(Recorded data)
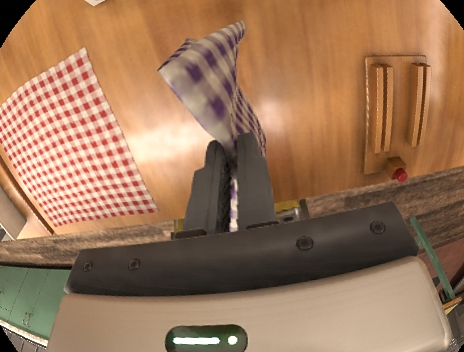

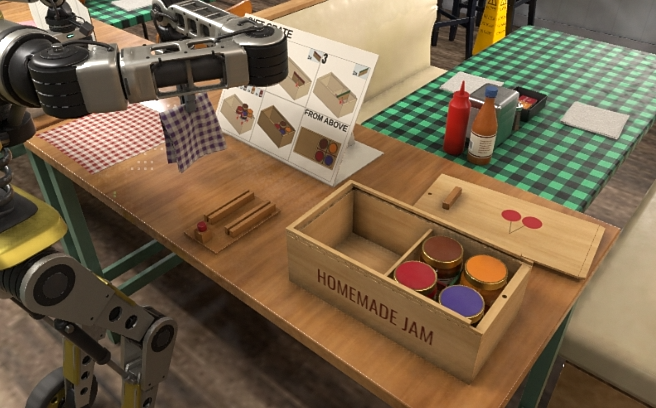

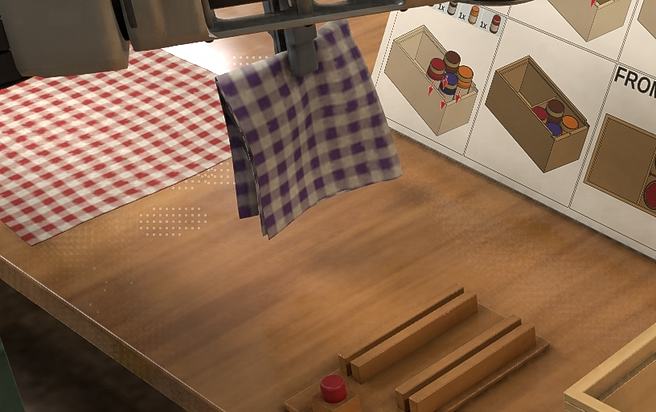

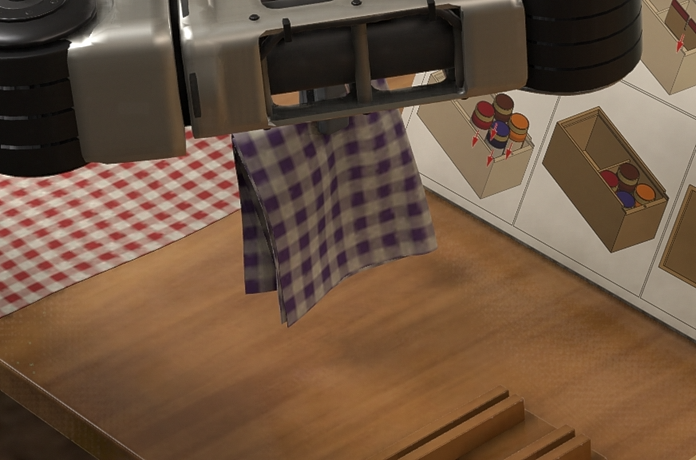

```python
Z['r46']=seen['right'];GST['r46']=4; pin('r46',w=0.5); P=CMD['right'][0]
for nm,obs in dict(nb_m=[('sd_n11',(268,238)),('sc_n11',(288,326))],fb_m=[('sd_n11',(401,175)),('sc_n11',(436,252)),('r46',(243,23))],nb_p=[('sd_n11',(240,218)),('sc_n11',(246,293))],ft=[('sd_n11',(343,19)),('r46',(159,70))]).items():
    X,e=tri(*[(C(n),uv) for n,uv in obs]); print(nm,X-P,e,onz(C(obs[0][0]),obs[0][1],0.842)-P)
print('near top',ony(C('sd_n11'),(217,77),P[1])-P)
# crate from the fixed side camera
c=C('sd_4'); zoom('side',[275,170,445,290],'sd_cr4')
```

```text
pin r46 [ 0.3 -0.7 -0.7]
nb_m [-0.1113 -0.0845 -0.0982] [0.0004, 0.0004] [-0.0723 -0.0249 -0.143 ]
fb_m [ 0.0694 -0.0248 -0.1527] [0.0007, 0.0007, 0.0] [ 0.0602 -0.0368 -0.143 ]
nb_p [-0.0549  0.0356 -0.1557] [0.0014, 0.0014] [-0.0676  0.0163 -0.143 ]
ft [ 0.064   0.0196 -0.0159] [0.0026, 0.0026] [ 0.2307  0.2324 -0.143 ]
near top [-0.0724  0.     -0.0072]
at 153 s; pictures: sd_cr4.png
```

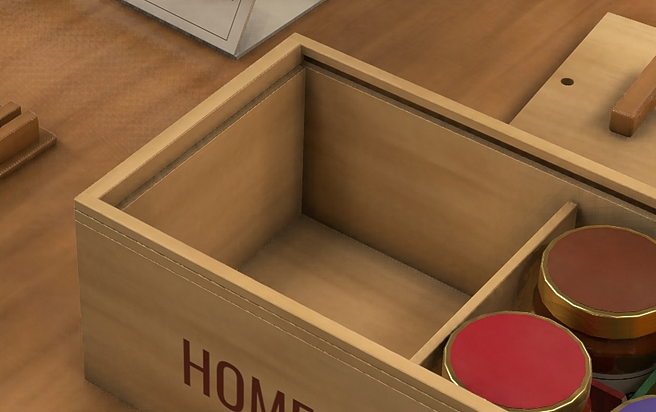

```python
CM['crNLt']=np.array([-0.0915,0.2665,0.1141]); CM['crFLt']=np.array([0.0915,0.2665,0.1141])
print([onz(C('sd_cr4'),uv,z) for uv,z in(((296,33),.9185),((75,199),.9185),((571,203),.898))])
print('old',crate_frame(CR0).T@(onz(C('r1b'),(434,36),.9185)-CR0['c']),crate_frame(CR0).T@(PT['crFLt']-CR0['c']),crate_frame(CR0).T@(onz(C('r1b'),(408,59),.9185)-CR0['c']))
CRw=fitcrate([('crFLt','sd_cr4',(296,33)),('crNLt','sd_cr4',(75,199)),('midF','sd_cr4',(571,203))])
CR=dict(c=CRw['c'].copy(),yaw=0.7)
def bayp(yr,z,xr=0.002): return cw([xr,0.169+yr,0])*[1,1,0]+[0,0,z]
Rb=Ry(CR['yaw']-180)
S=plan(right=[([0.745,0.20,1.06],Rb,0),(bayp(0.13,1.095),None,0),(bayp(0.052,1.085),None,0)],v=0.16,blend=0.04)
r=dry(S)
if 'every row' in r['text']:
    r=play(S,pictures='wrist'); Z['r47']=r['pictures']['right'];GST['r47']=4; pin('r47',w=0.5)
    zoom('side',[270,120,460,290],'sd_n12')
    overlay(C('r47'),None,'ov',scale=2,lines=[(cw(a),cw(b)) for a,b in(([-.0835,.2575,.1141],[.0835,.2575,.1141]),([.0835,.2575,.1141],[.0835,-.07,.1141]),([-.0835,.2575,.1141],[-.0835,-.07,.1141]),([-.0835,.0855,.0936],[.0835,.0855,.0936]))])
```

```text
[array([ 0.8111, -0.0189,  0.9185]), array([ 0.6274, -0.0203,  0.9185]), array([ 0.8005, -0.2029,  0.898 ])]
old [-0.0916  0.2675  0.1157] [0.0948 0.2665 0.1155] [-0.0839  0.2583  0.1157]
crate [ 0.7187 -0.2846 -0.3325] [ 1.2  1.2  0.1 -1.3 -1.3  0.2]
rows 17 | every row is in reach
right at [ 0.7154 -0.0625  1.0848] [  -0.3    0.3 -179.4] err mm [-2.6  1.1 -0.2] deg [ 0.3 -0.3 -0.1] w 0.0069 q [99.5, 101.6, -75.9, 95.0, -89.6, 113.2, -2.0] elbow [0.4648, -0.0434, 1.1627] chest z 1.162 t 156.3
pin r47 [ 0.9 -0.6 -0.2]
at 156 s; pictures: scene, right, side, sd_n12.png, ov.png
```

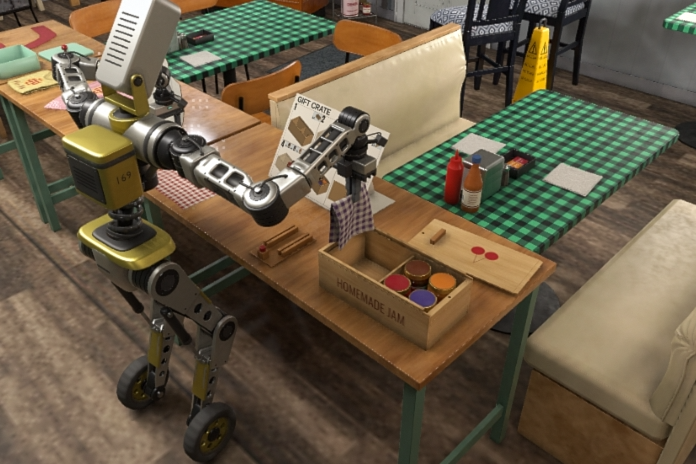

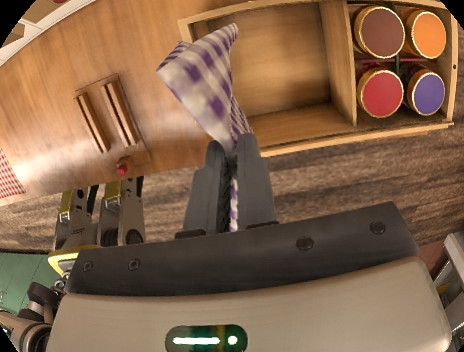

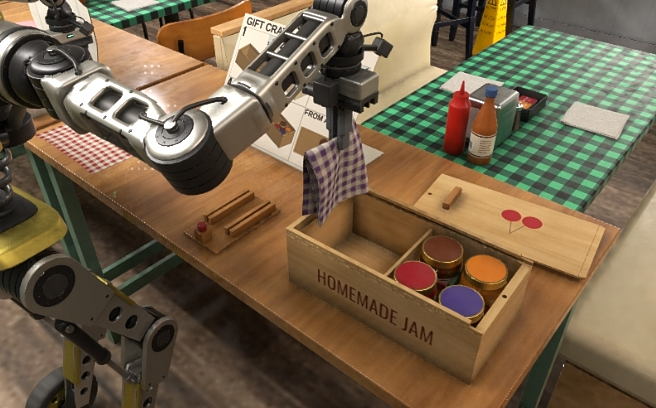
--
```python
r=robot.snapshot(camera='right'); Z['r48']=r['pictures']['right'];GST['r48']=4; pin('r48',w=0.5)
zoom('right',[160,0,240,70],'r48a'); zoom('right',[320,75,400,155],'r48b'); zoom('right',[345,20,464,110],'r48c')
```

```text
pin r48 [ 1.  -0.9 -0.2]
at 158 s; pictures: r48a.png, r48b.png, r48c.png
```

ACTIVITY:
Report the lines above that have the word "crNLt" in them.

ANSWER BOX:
CM['crNLt']=np.array([-0.0915,0.2665,0.1141]); CM['crFLt']=np.array([0.0915,0.2665,0.1141])
CRw=fitcrate([('crFLt','sd_cr4',(296,33)),('crNLt','sd_cr4',(75,199)),('midF','sd_cr4',(571,203))])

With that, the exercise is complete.